You add these values together for each of the three groups (User, Group, Others) to form the three digits.

Let’s break down the classic chmod 755 my_script.sh:

# Let's see the before and after
ls -l my_script.sh
# -rw-r--r-- 1 user group 0 Aug 21 10:00 my_script.sh

chmod 755 my_script.sh

ls -l my_script.sh
# -rwxr-xr-x 1 user group 0 Aug 21 10:00 my_script.sh

Why 755?

  • User (first digit): 7 = 4 (Read) + 2 (Write) + 1 (Execute)
  • Group (second digit): 5 = 4 (Read) + 0 (Write) + 1 (Execute)
  • Others (third digit): 5 = 4 (Read) + 0 (Write) + 1 (Execute)

Another extremely common one is 644 for standard data files:

  • 644: User gets rw- (4+2=6), Group gets r-- (4), Others get r-- (4).

It’s dense, but it’s a fantastically quick and unambiguous way to set absolute permissions. You’re defining the entire state in one command.

Symbolic Mode: The Precision Tool

Symbolic mode is for making relative changes. You’re not defining the final state; you’re adding (+) or removing (-) a specific permission for a specific group. The format is [who][operator][permission].

Want to make a script executable for yourself? This is the perfect job for symbolic mode.

ls -l my_script.sh
# -rw-r--r-- 1 user group 0 Aug 21 10:00 my_script.sh

chmod u+x my_script.sh # User (u) add (+) Execute (x)

ls -l my_script.sh
# -rwxr--r-- 1 user group 0 Aug 21 10:00 my_script.sh

Need to lock down a file so no one else in the world can even peek at it?

chmod o-rwx secret_file.txt # Others (o) remove (-) Read, Write, and Execute

Made a horrible mistake and given everyone write permission to the company’s holiday party plan?
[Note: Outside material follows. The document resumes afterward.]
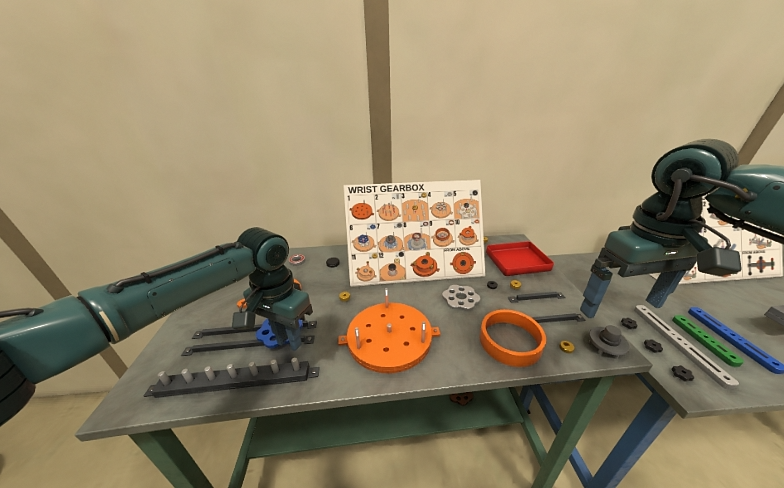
chmod a-w party_plan.doc # All (a) remove (-) Write

The beauty of symbolic mode is its surgical precision. You don’t need to know the current permissions for other groups; you’re just tweaking one part.

Best Practices and Pitfalls

  1. chmod -R is a Weapon of Mass Destruction: The recursive flag is your best friend and worst enemy. Running chmod -R 777 / will brick your system. Always, always double-check the path you’re about to recursively change. I test the recursive command with ls first: ls -l /path/to/target/dir to make sure it’s the right place.
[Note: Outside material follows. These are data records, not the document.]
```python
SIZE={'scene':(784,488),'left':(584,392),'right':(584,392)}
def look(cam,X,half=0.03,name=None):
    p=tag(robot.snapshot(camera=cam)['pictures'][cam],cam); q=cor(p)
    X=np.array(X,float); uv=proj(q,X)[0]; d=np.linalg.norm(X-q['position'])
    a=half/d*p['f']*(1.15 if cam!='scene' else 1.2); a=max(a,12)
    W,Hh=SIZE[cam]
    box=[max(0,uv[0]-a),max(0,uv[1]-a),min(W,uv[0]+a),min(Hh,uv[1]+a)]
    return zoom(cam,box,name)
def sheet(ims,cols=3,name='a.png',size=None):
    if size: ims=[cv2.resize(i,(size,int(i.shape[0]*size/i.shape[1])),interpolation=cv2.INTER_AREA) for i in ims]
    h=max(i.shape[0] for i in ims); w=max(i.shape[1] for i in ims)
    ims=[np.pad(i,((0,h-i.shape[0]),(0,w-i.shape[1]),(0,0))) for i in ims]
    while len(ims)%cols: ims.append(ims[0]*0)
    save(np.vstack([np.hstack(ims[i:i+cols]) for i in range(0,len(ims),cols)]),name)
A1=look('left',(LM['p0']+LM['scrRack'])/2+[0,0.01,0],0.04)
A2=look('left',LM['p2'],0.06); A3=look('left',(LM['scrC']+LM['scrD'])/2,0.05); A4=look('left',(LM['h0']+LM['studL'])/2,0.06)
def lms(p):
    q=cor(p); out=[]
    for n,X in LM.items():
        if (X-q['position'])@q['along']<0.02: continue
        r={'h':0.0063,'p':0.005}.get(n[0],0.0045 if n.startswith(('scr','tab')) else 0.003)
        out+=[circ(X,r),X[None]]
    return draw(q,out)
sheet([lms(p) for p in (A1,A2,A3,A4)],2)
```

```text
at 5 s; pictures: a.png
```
  2. Directories Need Execute: The most common “it doesn’t work!” moment. You’ve set a directory to chmod 644. It looks right in ls -l, but you can’t cd into it. Why? Because you gave it read but not execute. Directories almost always need to be at least 755 (rwxr-xr-x).

  3. Umask is the Default Manager: Permissions for newly created files aren’t random; they’re controlled by the umask. It’s a mask that subtracts permissions from a default (usually 666 for files, 777 for dirs). A common umask like 022 means new files become 644 (666 - 022) and new directories become 755 (777 - 022). It’s why your files aren’t world-writable by default.

  4. The Sticky Bit (t): This is a gem. On a directory, the sticky bit (chmod +t /tmp or the octal 1 prefix, e.g., 1777) means only the file’s owner, the directory’s owner, or root can delete a file within it. It’s why you can’t delete other people’s files in /tmp, even though it’s world-writable. The t shows up in the others’ execute field (drwxrwxrwt).

Use octal when you know the exact permissions you want to set on everything. Use symbolic when you need to make a quick, targeted adjustment. Know the difference between file and directory semantics. Do this, and you’ll be the one handing out permissions instead of begging for them.